A new me in 2010!

Can I make my goal in GPT this year?

Tuesday, November 24, 2009

Chicken Fried Rice

Okay, I'm late in posting this..lol. Sorry! Monday was a rather bad day for us. I would ask that you all keep us in your prayers please. We're going thru something right now that only God can help us fix.

Now! Onto the regular posting!

Today's decluttering went quite well. In the bathroom I cleaned out the medicine cabinent getting rid of all expired meds and compressing double bottles into one etc. Also cleaned out my drawer of junk..lol. Got a half of a 13 gallon trash bag out of the bathroom.

Onto the Master bedroom...it was scary. I literally mean it scared me. :D Anyhow, I got all laundry that was sitting around put away nice and neat, got the bed moved and the dresser moved and the entire thing spic and span. Took out 2 bags of old clothes or ones that no longer fit DH or myself.

Onto Mmmm-Monday!

Today's Mmmm moment is homemade Chicken Fried Rice! YUMMY!

  • 3 tablespoons vegetable oil, divided
  • 3 eggs, beaten
  • 3 cups cold cooked white rice
  • 2 cups chopped cooked chicken
  • 1/2 cup sliced celery
  • 1/2 cup shredded carrot
  • 1 cup frozen green pea, thawed
  • 2 green onions, sliced
  • 1-3 tablespoon soy sauce


  1. To cook chicken-wrap tightly in foil (making sure to seal the ends -- you want it completely wrapped) and bake on a baking sheet @ 350 for 35-40 min or until no longer pink. No seasonings needed. The foil keeps the juices in with the meat resulting in a VERY moist piece of chicken.

  2. Heat 1 tablespoon of oil in a wok or large skillet over medium-high heat
  3. Pour in the eggs; cook and stir until scrambled and firm.

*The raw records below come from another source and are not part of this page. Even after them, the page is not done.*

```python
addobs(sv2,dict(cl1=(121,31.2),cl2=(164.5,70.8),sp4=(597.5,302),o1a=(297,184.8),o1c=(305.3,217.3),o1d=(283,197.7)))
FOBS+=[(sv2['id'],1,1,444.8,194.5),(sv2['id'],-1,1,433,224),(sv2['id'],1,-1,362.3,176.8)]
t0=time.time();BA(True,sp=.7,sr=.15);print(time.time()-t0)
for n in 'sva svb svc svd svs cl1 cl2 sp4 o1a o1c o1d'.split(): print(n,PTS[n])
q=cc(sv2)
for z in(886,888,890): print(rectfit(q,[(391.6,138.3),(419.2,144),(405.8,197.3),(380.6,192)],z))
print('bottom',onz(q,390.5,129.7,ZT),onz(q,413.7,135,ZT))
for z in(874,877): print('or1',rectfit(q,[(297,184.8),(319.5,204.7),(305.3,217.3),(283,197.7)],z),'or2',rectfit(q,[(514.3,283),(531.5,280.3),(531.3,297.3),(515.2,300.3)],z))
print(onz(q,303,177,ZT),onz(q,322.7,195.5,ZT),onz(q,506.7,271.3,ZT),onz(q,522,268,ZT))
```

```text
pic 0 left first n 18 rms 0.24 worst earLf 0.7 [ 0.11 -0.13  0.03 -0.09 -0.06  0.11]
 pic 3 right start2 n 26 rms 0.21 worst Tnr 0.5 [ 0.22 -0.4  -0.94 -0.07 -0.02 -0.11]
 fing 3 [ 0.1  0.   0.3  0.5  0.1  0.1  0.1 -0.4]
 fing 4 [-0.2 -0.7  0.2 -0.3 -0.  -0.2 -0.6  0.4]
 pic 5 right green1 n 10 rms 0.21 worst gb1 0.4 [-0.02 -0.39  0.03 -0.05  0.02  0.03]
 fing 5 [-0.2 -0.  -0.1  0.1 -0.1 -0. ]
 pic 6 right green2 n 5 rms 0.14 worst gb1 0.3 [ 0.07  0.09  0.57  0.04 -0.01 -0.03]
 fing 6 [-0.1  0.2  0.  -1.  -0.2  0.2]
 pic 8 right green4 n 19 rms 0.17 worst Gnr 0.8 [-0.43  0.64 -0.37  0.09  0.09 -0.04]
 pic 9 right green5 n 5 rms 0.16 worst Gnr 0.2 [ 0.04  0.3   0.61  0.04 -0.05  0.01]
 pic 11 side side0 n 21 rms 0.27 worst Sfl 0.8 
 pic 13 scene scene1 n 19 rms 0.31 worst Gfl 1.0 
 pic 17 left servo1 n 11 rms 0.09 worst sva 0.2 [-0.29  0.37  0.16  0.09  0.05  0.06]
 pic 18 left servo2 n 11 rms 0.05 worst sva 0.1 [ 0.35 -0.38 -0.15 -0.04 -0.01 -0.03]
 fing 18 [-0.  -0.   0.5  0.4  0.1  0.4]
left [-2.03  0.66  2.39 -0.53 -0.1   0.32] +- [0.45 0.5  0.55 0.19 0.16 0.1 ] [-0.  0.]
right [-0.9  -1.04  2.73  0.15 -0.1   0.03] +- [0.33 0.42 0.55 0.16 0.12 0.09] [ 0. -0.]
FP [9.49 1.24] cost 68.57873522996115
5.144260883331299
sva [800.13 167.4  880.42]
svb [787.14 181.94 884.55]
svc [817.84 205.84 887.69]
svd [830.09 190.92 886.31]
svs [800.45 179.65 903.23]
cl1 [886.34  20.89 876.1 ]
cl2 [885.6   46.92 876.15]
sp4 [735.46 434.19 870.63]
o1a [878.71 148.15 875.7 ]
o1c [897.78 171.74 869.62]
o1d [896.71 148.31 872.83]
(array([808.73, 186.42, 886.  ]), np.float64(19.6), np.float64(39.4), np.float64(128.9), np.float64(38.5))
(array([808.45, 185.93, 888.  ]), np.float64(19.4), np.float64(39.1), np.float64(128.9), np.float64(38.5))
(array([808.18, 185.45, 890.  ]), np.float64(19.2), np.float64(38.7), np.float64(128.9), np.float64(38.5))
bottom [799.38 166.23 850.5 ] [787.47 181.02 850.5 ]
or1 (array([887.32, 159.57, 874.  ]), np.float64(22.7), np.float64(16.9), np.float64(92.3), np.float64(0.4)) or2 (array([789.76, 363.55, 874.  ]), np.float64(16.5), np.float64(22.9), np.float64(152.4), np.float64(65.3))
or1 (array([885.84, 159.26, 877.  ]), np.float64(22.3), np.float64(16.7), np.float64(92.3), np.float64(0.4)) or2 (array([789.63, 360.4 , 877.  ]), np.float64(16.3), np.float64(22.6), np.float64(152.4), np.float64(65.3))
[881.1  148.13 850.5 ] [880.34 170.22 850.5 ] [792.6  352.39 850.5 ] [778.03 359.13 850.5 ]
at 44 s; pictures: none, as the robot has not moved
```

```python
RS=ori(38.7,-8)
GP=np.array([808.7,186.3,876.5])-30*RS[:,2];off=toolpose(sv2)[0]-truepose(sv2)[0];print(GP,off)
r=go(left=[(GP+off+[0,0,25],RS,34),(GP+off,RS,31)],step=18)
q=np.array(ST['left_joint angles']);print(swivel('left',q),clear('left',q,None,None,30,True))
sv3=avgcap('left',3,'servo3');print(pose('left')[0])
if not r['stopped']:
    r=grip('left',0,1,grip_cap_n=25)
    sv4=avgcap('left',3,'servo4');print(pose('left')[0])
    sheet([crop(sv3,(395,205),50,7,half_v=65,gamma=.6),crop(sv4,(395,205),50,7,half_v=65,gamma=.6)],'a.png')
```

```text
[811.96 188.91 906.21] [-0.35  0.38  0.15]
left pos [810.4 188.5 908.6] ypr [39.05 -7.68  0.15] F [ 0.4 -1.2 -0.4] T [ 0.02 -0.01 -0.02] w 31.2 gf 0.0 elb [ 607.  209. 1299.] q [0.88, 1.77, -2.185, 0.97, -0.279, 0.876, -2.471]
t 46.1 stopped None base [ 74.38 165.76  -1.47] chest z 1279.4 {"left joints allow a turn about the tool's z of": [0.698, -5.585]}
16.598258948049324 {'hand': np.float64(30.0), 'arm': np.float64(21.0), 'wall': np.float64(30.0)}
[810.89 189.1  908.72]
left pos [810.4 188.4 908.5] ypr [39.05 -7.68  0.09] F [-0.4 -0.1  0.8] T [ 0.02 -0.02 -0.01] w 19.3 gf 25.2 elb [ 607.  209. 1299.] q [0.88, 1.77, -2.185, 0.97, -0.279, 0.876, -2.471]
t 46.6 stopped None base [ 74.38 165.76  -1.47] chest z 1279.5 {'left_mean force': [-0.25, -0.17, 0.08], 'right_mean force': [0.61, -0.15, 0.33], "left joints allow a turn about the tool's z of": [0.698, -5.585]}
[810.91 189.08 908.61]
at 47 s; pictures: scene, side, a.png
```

Remove from wok, and set aside.
  4. Put remaining 2 tablespoons of oil in the wok and turn heat up to high.
  5. Stir in rice until each grain is coated with oil.Stir in chicken, celery, carrot, peas and green onions.
  6. Reduce heat to medium, cover and allow to steam for 5 minutes.Stir in scrambled eggs and soy sauce, and cook until eggs are heated through.
  7. **NOTE: The rice used in this HAS to be cold. I fix mine in the morning and then leave it in the fridge until dinner time.
Enjoy! Tomorrow is Timeless Tuesday! I love all things vintage so on Tuesday's we're gonna explore that love! Hope to see ya'll!